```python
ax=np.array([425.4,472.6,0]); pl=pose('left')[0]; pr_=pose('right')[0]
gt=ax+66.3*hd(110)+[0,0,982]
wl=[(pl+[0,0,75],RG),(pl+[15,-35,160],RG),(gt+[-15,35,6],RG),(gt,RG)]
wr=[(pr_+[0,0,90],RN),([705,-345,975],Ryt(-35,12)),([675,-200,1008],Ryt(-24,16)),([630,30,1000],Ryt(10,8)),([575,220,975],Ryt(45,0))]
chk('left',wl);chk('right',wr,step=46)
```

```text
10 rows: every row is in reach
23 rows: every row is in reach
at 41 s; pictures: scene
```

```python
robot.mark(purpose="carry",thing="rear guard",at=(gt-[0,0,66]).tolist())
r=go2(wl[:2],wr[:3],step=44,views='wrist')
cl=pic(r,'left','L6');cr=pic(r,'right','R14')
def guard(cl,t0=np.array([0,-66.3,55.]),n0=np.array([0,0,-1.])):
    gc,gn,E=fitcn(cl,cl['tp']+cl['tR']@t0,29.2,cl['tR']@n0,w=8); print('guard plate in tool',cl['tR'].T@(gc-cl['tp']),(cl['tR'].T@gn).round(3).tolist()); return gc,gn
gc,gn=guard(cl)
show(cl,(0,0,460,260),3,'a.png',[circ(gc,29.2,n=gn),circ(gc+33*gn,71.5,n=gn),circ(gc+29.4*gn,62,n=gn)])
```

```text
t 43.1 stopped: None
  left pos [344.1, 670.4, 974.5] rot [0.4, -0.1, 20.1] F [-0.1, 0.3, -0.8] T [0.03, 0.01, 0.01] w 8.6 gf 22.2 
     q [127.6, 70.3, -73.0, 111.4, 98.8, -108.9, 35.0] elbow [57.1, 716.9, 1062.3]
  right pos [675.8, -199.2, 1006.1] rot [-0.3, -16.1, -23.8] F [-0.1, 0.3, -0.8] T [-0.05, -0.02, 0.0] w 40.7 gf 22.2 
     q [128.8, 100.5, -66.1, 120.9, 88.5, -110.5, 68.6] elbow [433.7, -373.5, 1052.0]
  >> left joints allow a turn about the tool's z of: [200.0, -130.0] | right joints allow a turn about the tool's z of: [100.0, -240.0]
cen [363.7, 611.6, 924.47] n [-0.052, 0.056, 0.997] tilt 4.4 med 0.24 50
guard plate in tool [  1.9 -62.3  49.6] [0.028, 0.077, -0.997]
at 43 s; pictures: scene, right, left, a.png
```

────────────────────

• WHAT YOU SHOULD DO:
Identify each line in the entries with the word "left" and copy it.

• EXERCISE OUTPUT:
ax=np.array([425.4,472.6,0]); pl=pose('left')[0]; pr_=pose('right')[0]
chk('left',wl);chk('right',wr,step=46)
cl=pic(r,'left','L6');cr=pic(r,'right','R14')
  left pos [344.1, 670.4, 974.5] rot [0.4, -0.1, 20.1] F [-0.1, 0.3, -0.8] T [0.03, 0.01, 0.01] w 8.6 gf 22.2 
  >> left joints allow a turn about the tool's z of: [200.0, -130.0] | right joints allow a turn about the tool's z of: [100.0, -240.0]
at 43 s; pictures: scene, right, left, a.png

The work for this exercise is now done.